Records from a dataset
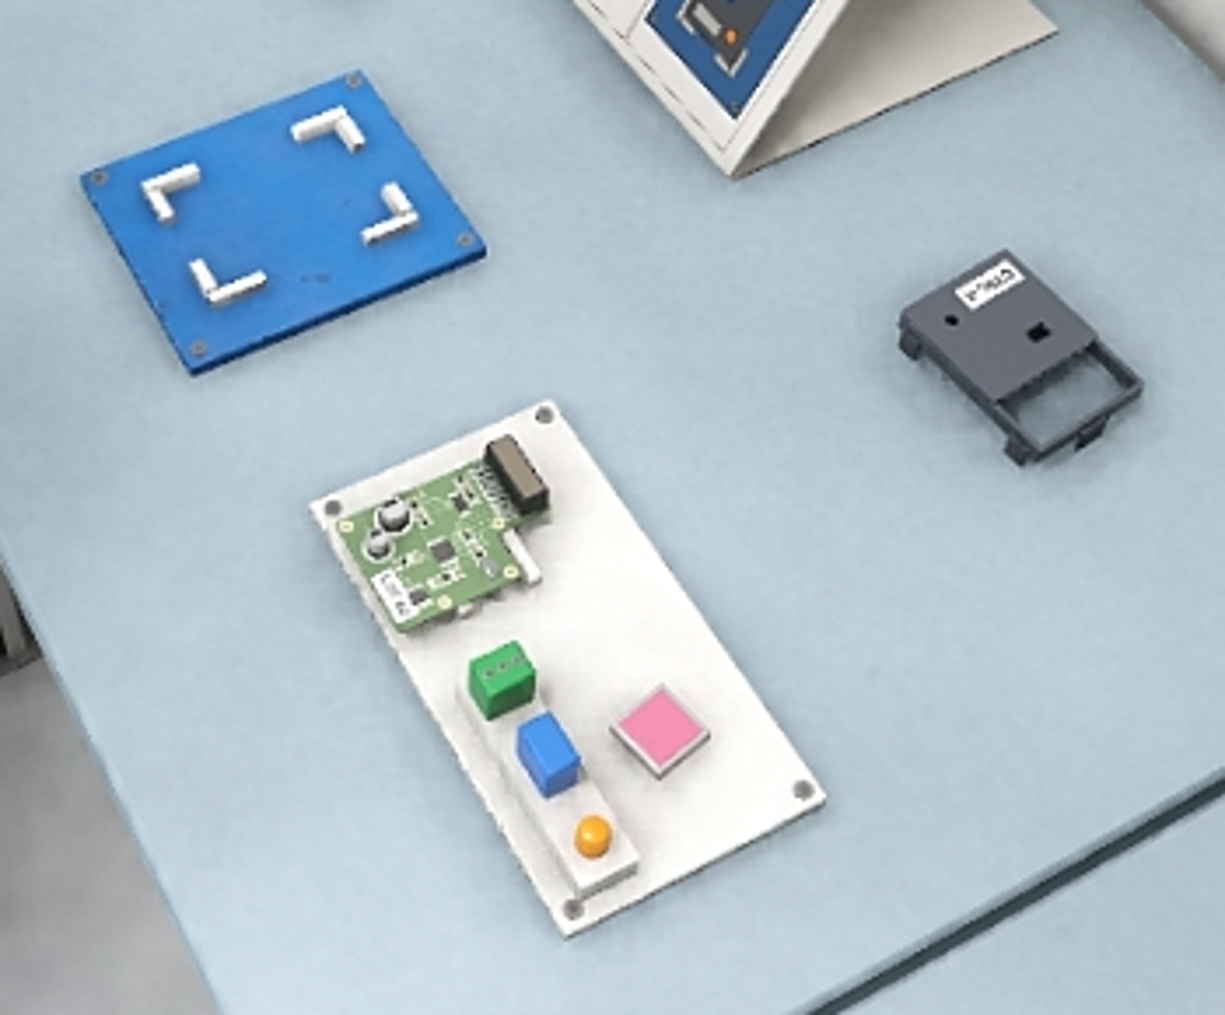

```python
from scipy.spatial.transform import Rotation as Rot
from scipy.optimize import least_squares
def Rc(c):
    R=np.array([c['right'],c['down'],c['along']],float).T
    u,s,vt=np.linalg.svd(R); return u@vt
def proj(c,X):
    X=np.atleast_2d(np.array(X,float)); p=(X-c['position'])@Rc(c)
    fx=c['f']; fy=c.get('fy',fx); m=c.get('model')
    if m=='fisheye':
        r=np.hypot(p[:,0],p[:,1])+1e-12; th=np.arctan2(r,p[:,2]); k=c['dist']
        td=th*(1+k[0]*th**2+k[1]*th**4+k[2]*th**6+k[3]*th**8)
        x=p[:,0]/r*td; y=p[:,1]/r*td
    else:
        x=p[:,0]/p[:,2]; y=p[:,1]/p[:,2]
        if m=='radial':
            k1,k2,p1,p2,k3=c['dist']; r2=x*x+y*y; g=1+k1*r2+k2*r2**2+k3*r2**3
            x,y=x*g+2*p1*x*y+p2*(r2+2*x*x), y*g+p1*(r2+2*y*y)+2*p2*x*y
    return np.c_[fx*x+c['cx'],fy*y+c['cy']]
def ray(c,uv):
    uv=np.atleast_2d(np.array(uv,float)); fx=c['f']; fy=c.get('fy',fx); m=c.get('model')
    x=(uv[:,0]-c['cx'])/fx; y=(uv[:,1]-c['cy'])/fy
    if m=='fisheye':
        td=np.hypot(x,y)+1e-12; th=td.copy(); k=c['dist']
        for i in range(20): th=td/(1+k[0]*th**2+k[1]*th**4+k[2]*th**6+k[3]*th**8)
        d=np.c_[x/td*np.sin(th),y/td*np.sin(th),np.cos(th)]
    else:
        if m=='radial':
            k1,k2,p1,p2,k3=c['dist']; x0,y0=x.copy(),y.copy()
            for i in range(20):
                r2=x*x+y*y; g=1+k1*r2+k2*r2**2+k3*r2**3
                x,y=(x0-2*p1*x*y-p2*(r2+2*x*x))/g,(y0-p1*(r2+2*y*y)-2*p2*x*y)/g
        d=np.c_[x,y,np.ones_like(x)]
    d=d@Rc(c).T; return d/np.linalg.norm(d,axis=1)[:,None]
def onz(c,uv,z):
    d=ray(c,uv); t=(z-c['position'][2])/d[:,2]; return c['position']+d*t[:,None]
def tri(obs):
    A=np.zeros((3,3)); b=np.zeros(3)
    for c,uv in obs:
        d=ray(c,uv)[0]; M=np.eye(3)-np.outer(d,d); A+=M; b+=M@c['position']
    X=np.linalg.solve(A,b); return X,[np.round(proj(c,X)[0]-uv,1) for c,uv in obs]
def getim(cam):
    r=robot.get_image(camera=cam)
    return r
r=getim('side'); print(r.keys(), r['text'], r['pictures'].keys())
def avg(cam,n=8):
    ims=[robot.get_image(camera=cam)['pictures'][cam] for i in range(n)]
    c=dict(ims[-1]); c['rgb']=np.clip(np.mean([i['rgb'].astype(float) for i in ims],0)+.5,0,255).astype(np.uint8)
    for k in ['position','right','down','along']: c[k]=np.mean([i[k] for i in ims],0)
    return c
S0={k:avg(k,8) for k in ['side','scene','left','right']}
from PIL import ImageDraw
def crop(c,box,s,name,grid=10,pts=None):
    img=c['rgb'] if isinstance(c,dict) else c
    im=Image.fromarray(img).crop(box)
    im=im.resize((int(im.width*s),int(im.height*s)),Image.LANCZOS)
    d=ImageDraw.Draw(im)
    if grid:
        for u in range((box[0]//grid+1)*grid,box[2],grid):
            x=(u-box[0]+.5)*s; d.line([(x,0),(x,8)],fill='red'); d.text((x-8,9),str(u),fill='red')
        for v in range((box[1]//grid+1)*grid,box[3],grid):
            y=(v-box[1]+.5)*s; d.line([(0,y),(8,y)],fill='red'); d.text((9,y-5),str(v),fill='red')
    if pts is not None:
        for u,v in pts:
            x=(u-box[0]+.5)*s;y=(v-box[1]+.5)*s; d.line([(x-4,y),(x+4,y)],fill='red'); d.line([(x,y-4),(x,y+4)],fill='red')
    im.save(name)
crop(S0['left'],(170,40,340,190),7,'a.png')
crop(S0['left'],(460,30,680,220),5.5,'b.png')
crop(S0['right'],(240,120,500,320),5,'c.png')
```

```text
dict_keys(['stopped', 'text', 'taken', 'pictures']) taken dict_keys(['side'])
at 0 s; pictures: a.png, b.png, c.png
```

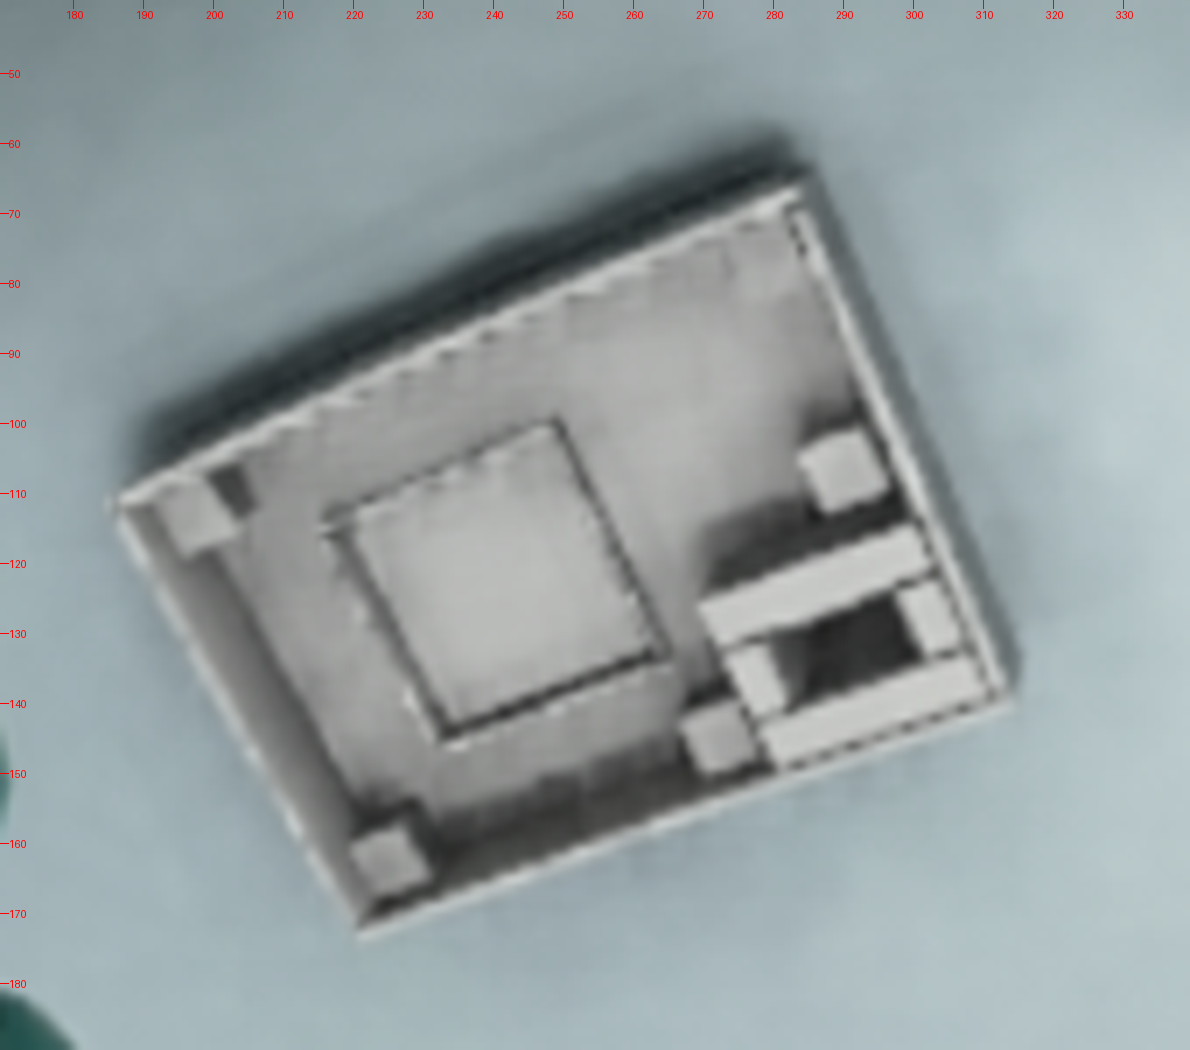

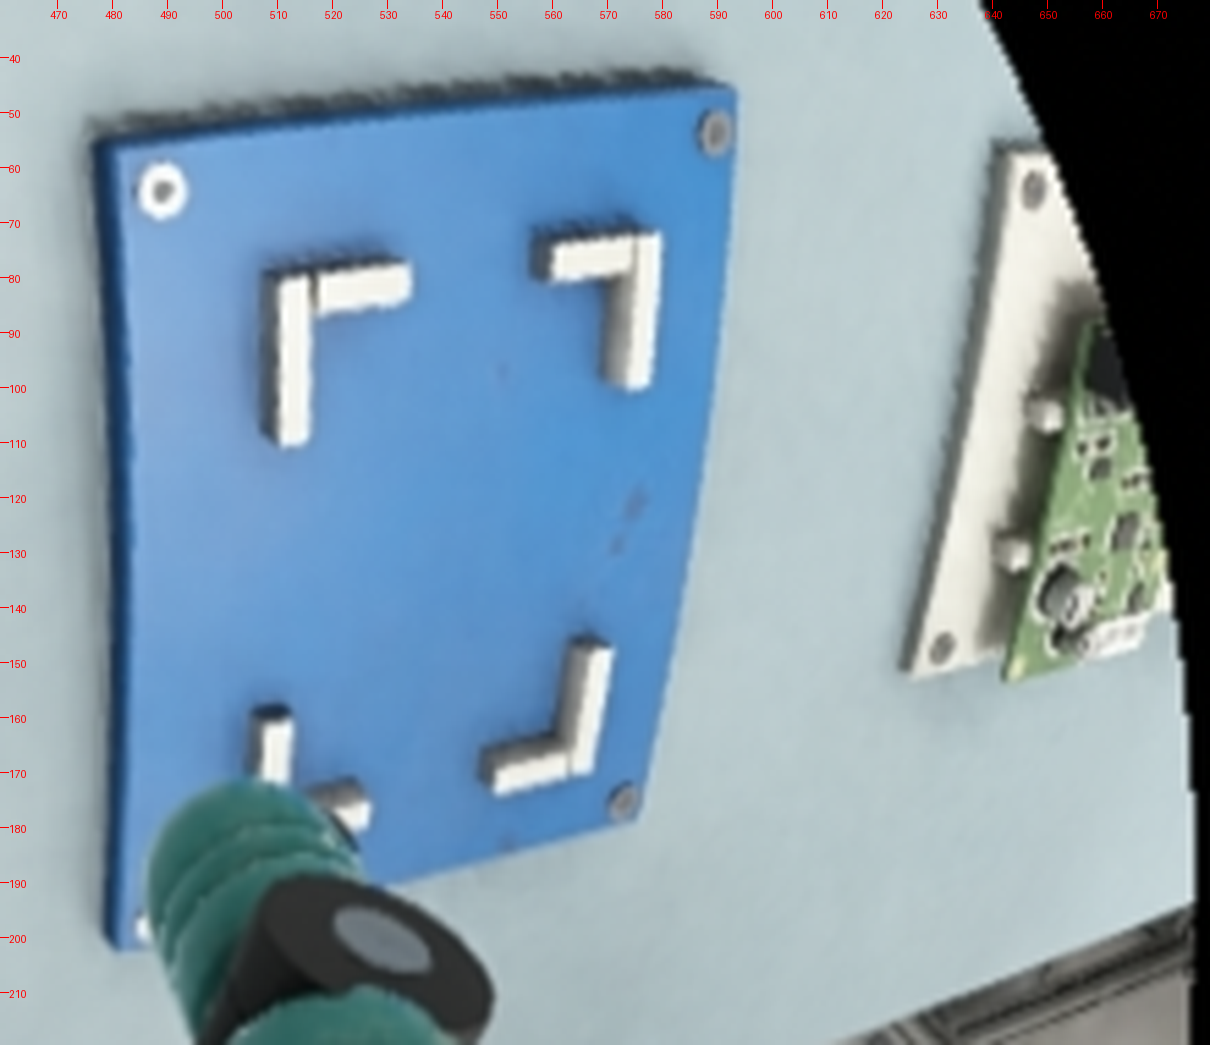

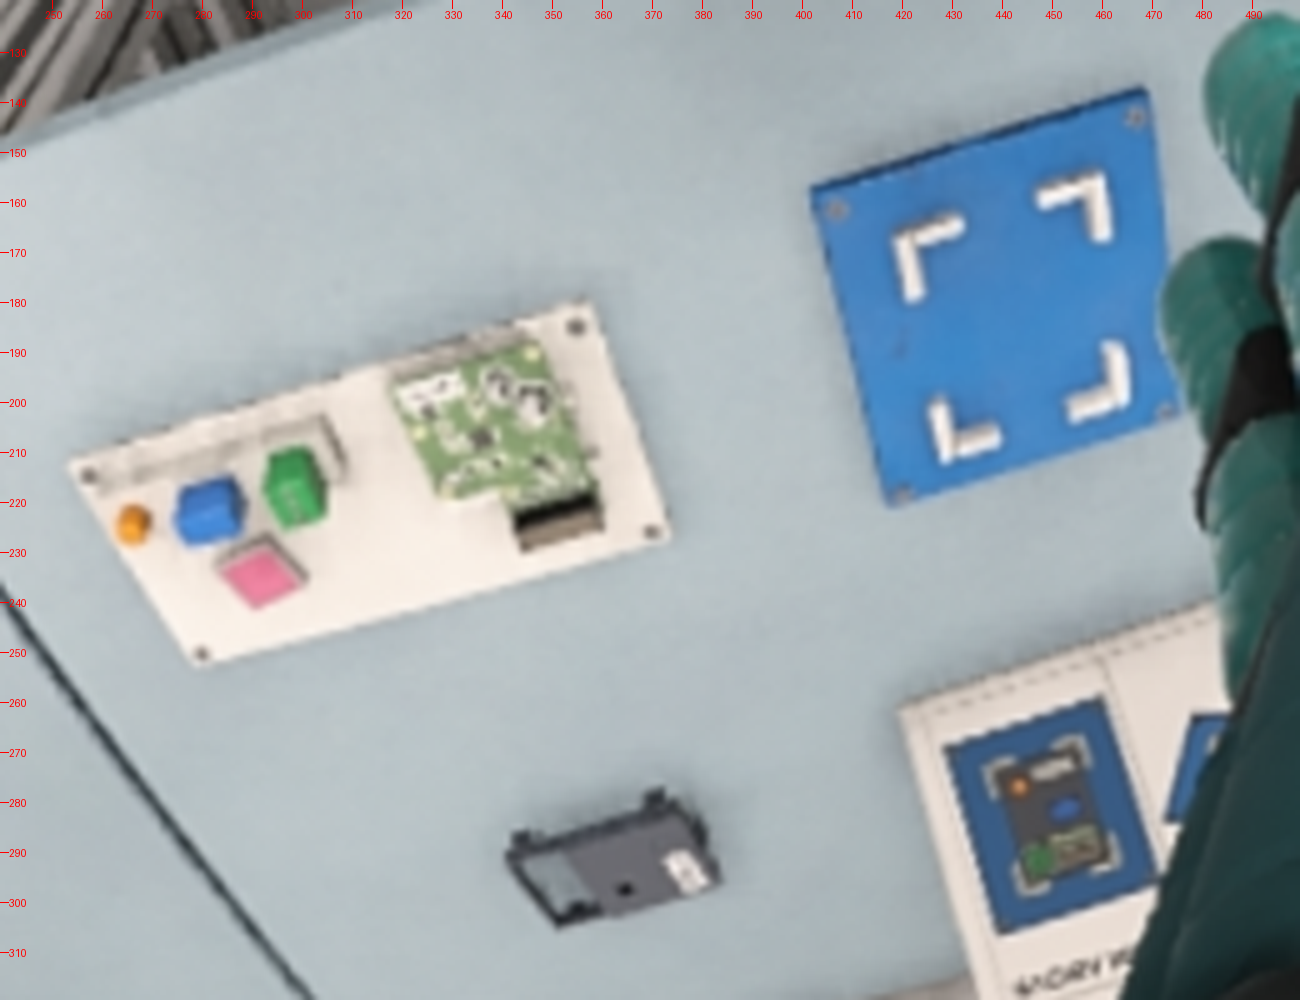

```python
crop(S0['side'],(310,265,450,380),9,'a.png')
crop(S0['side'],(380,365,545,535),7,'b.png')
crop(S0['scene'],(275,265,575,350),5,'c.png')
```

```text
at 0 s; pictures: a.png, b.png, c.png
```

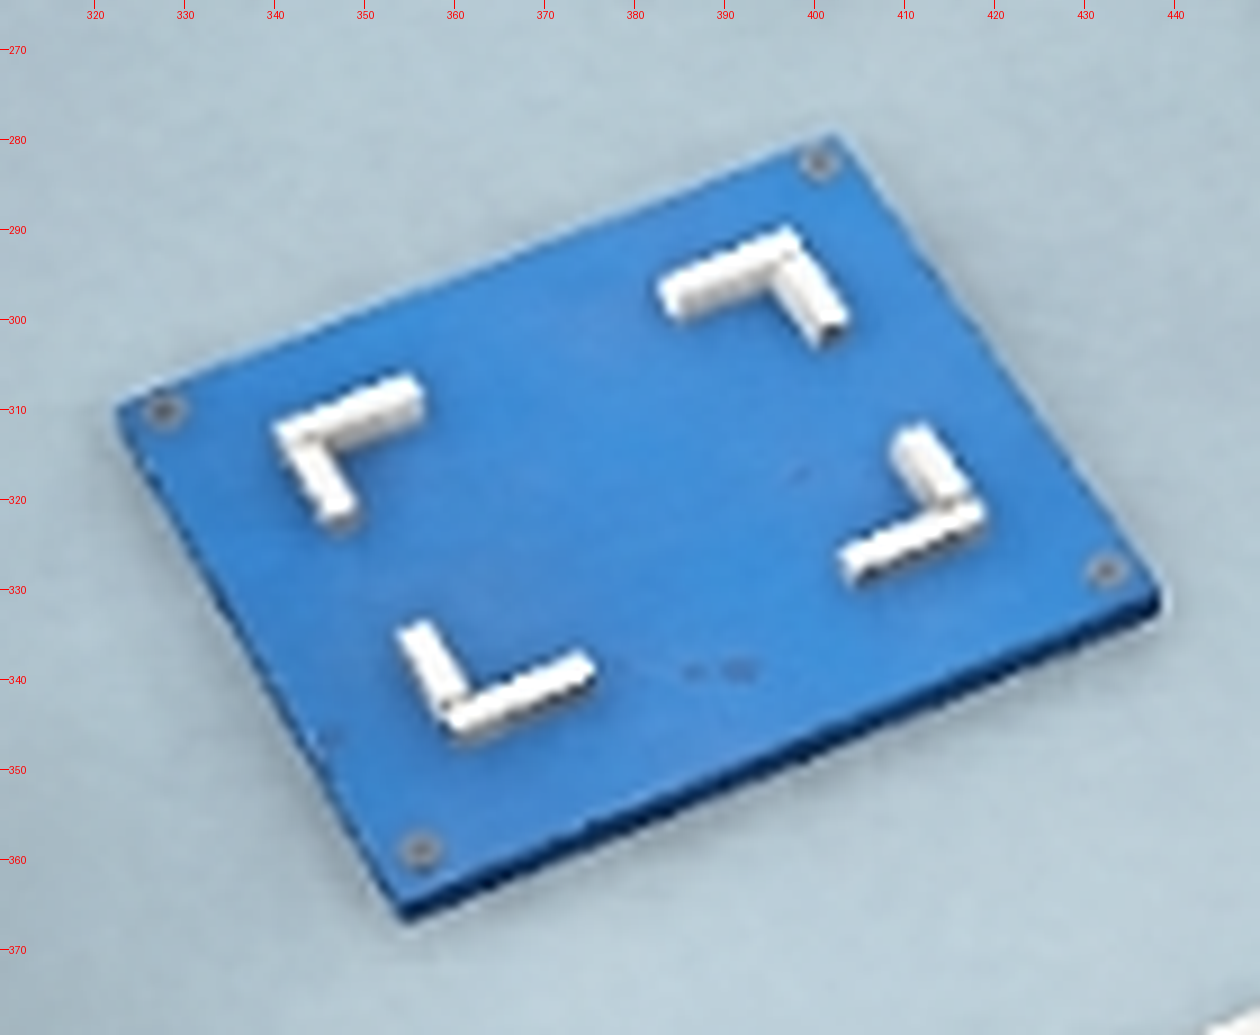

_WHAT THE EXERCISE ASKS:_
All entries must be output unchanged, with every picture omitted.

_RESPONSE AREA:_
```python
from scipy.spatial.transform import Rotation as Rot
from scipy.optimize import least_squares
def Rc(c):
    R=np.array([c['right'],c['down'],c['along']],float).T
    u,s,vt=np.linalg.svd(R); return u@vt
def proj(c,X):
    X=np.atleast_2d(np.array(X,float)); p=(X-c['position'])@Rc(c)
    fx=c['f']; fy=c.get('fy',fx); m=c.get('model')
    if m=='fisheye':
        r=np.hypot(p[:,0],p[:,1])+1e-12; th=np.arctan2(r,p[:,2]); k=c['dist']
        td=th*(1+k[0]*th**2+k[1]*th**4+k[2]*th**6+k[3]*th**8)
        x=p[:,0]/r*td; y=p[:,1]/r*td
    else:
        x=p[:,0]/p[:,2]; y=p[:,1]/p[:,2]
        if m=='radial':
            k1,k2,p1,p2,k3=c['dist']; r2=x*x+y*y; g=1+k1*r2+k2*r2**2+k3*r2**3
            x,y=x*g+2*p1*x*y+p2*(r2+2*x*x), y*g+p1*(r2+2*y*y)+2*p2*x*y
    return np.c_[fx*x+c['cx'],fy*y+c['cy']]
def ray(c,uv):
    uv=np.atleast_2d(np.array(uv,float)); fx=c['f']; fy=c.get('fy',fx); m=c.get('model')
    x=(uv[:,0]-c['cx'])/fx; y=(uv[:,1]-c['cy'])/fy
    if m=='fisheye':
        td=np.hypot(x,y)+1e-12; th=td.copy(); k=c['dist']
        for i in range(20): th=td/(1+k[0]*th**2+k[1]*th**4+k[2]*th**6+k[3]*th**8)
        d=np.c_[x/td*np.sin(th),y/td*np.sin(th),np.cos(th)]
    else:
        if m=='radial':
            k1,k2,p1,p2,k3=c['dist']; x0,y0=x.copy(),y.copy()
            for i in range(20):
                r2=x*x+y*y; g=1+k1*r2+k2*r2**2+k3*r2**3
                x,y=(x0-2*p1*x*y-p2*(r2+2*x*x))/g,(y0-p1*(r2+2*y*y)-2*p2*x*y)/g
        d=np.c_[x,y,np.ones_like(x)]
    d=d@Rc(c).T; return d/np.linalg.norm(d,axis=1)[:,None]
def onz(c,uv,z):
    d=ray(c,uv); t=(z-c['position'][2])/d[:,2]; return c['position']+d*t[:,None]
def tri(obs):
    A=np.zeros((3,3)); b=np.zeros(3)
    for c,uv in obs:
        d=ray(c,uv)[0]; M=np.eye(3)-np.outer(d,d); A+=M; b+=M@c['position']
    X=np.linalg.solve(A,b); return X,[np.round(proj(c,X)[0]-uv,1) for c,uv in obs]
def getim(cam):
    r=robot.get_image(camera=cam)
    return r
r=getim('side'); print(r.keys(), r['text'], r['pictures'].keys())
def avg(cam,n=8):
    ims=[robot.get_image(camera=cam)['pictures'][cam] for i in range(n)]
    c=dict(ims[-1]); c['rgb']=np.clip(np.mean([i['rgb'].astype(float) for i in ims],0)+.5,0,255).astype(np.uint8)
    for k in ['position','right','down','along']: c[k]=np.mean([i[k] for i in ims],0)
    return c
S0={k:avg(k,8) for k in ['side','scene','left','right']}
from PIL import ImageDraw
def crop(c,box,s,name,grid=10,pts=None):
    img=c['rgb'] if isinstance(c,dict) else c
    im=Image.fromarray(img).crop(box)
    im=im.resize((int(im.width*s),int(im.height*s)),Image.LANCZOS)
    d=ImageDraw.Draw(im)
    if grid:
        for u in range((box[0]//grid+1)*grid,box[2],grid):
            x=(u-box[0]+.5)*s; d.line([(x,0),(x,8)],fill='red'); d.text((x-8,9),str(u),fill='red')
        for v in range((box[1]//grid+1)*grid,box[3],grid):
            y=(v-box[1]+.5)*s; d.line([(0,y),(8,y)],fill='red'); d.text((9,y-5),str(v),fill='red')
    if pts is not None:
        for u,v in pts:
            x=(u-box[0]+.5)*s;y=(v-box[1]+.5)*s; d.line([(x-4,y),(x+4,y)],fill='red'); d.line([(x,y-4),(x,y+4)],fill='red')
    im.save(name)
crop(S0['left'],(170,40,340,190),7,'a.png')
crop(S0['left'],(460,30,680,220),5.5,'b.png')
crop(S0['right'],(240,120,500,320),5,'c.png')
```

```text
dict_keys(['stopped', 'text', 'taken', 'pictures']) taken dict_keys(['side'])
at 0 s; pictures: a.png, b.png, c.png
```




```python
crop(S0['side'],(310,265,450,380),9,'a.png')
crop(S0['side'],(380,365,545,535),7,'b.png')
crop(S0['scene'],(275,265,575,350),5,'c.png')
```

```text
at 0 s; pictures: a.png, b.png, c.png
```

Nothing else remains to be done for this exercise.